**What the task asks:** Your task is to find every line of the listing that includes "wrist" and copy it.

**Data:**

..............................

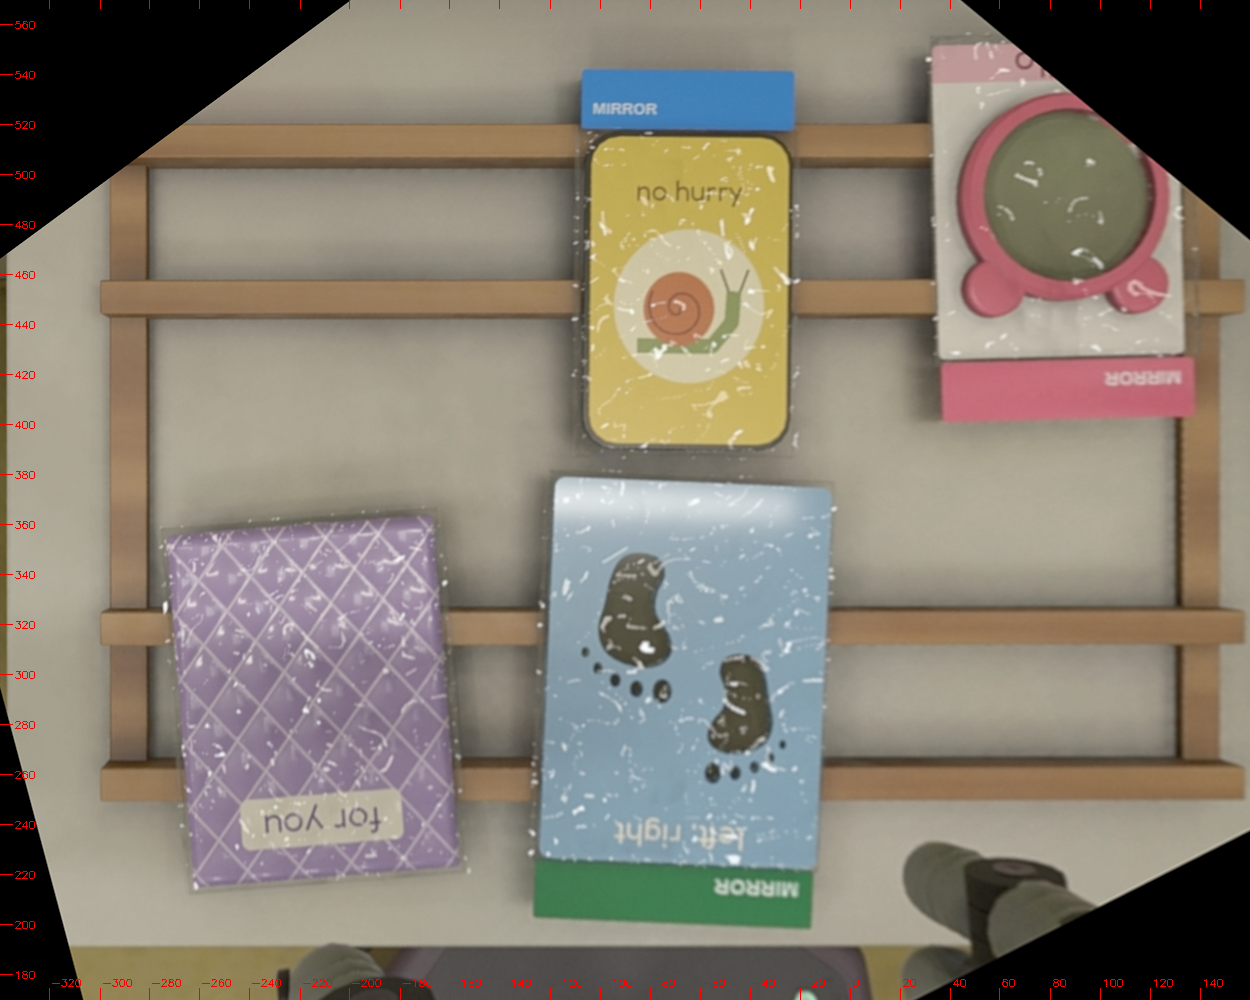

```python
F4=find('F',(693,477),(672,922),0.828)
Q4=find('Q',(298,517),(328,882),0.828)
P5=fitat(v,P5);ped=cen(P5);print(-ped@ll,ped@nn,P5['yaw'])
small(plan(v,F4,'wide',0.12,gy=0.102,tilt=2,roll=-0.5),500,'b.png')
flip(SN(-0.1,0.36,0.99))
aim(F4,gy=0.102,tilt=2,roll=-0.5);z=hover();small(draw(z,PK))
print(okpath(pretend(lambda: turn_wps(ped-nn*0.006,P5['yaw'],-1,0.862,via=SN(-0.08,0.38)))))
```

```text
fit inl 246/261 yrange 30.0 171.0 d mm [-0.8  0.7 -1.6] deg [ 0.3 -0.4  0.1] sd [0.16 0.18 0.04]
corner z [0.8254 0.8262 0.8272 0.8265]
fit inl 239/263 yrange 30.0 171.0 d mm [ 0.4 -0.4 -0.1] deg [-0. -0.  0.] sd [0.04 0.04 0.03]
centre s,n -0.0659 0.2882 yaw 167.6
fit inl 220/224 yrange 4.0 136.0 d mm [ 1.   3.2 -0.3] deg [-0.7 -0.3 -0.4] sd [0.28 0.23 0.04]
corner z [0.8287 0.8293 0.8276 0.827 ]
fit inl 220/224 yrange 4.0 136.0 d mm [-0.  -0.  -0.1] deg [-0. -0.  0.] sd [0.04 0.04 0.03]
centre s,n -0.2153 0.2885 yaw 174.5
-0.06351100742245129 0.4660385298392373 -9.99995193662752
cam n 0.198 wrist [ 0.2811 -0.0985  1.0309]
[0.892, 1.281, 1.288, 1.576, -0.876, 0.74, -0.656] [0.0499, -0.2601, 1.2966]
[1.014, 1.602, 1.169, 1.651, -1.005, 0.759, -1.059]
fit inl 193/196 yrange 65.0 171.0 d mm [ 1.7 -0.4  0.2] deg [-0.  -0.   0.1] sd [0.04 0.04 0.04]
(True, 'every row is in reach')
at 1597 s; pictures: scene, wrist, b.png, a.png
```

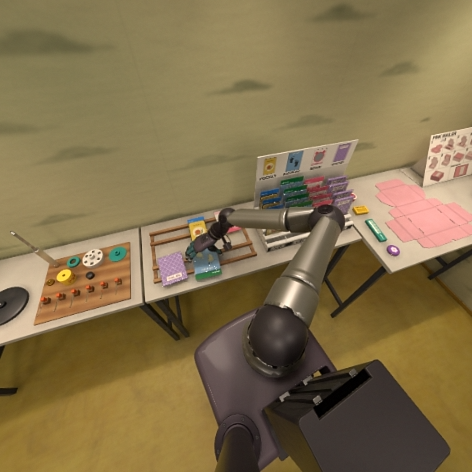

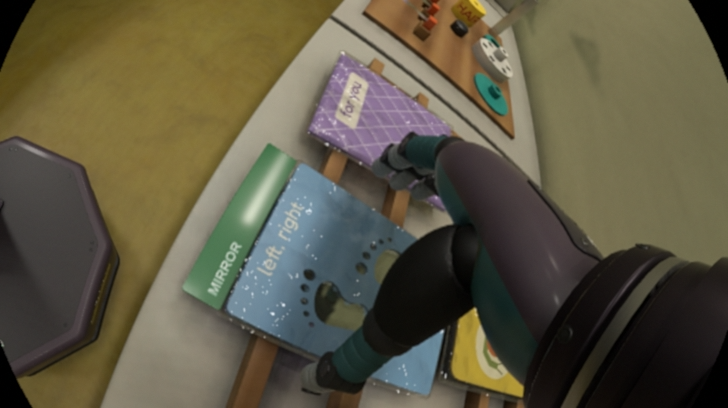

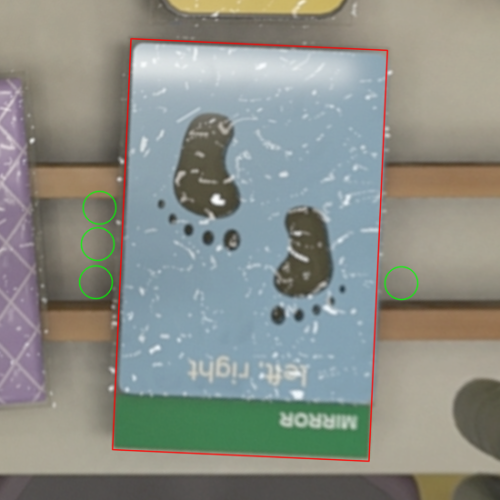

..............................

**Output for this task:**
cam n 0.198 wrist [ 0.2811 -0.0985  1.0309]
at 1597 s; pictures: scene, wrist, b.png, a.png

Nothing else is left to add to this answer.